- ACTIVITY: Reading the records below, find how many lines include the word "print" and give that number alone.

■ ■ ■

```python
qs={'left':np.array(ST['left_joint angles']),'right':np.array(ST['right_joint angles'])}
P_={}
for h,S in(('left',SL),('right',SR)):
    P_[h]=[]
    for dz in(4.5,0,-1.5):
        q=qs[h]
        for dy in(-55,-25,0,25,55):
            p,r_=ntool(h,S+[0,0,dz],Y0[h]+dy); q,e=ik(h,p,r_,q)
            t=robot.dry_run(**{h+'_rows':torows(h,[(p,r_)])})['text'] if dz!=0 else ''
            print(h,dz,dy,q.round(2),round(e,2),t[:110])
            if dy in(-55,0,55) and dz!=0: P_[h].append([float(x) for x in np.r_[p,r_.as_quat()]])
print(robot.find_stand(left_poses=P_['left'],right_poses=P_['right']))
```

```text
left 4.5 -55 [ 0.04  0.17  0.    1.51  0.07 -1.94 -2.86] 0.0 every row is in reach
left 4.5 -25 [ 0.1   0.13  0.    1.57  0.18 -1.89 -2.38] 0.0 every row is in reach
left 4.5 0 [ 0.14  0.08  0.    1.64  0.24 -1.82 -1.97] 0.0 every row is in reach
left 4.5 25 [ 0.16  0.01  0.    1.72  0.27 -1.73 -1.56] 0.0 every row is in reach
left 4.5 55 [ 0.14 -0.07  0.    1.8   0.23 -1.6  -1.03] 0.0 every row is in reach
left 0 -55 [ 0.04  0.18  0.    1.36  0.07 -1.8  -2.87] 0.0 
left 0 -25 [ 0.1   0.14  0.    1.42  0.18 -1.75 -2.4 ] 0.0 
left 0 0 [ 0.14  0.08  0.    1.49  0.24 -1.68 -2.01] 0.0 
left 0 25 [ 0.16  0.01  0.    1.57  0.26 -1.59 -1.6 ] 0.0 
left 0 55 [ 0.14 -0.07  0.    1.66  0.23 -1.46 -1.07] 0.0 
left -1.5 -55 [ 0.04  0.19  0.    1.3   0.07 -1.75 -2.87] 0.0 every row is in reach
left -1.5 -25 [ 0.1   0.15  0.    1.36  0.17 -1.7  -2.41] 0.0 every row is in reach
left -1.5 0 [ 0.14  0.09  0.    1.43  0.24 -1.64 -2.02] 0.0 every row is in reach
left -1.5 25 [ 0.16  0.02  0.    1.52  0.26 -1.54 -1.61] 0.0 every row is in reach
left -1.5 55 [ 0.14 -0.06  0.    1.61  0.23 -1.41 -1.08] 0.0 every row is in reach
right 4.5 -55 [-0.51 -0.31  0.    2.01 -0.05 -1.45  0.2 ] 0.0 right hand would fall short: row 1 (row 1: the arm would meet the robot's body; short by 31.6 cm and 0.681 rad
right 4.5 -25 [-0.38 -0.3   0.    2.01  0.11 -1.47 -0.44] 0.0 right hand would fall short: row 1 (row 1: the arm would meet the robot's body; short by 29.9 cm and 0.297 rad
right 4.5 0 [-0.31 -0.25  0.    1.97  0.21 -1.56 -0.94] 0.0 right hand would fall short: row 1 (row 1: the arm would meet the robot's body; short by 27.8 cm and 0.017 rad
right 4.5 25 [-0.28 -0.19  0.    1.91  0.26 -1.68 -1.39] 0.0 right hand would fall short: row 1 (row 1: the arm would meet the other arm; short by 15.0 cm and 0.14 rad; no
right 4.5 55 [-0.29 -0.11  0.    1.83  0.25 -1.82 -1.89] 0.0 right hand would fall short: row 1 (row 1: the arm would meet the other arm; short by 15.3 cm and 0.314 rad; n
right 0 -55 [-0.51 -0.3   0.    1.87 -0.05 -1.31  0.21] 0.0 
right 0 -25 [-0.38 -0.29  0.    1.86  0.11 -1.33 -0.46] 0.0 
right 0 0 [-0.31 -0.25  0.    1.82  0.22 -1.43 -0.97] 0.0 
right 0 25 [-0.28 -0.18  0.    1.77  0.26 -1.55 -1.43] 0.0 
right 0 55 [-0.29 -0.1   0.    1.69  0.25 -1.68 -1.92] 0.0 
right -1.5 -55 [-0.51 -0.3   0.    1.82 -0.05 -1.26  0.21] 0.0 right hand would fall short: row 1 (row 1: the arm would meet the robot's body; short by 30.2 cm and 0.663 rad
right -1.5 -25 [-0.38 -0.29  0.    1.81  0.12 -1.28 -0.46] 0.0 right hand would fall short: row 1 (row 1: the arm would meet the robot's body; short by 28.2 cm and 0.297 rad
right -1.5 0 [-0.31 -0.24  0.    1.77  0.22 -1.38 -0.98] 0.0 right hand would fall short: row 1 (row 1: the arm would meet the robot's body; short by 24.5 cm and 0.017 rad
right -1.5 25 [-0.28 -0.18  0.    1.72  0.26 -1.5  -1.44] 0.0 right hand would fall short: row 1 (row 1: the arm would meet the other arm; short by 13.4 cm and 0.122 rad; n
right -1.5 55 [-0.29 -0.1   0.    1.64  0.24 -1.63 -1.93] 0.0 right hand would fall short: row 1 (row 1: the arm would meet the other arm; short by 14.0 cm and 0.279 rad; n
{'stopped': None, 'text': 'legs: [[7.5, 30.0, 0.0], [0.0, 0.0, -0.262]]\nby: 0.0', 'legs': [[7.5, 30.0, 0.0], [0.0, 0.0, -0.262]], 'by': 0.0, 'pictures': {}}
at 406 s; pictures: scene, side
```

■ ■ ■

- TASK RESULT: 2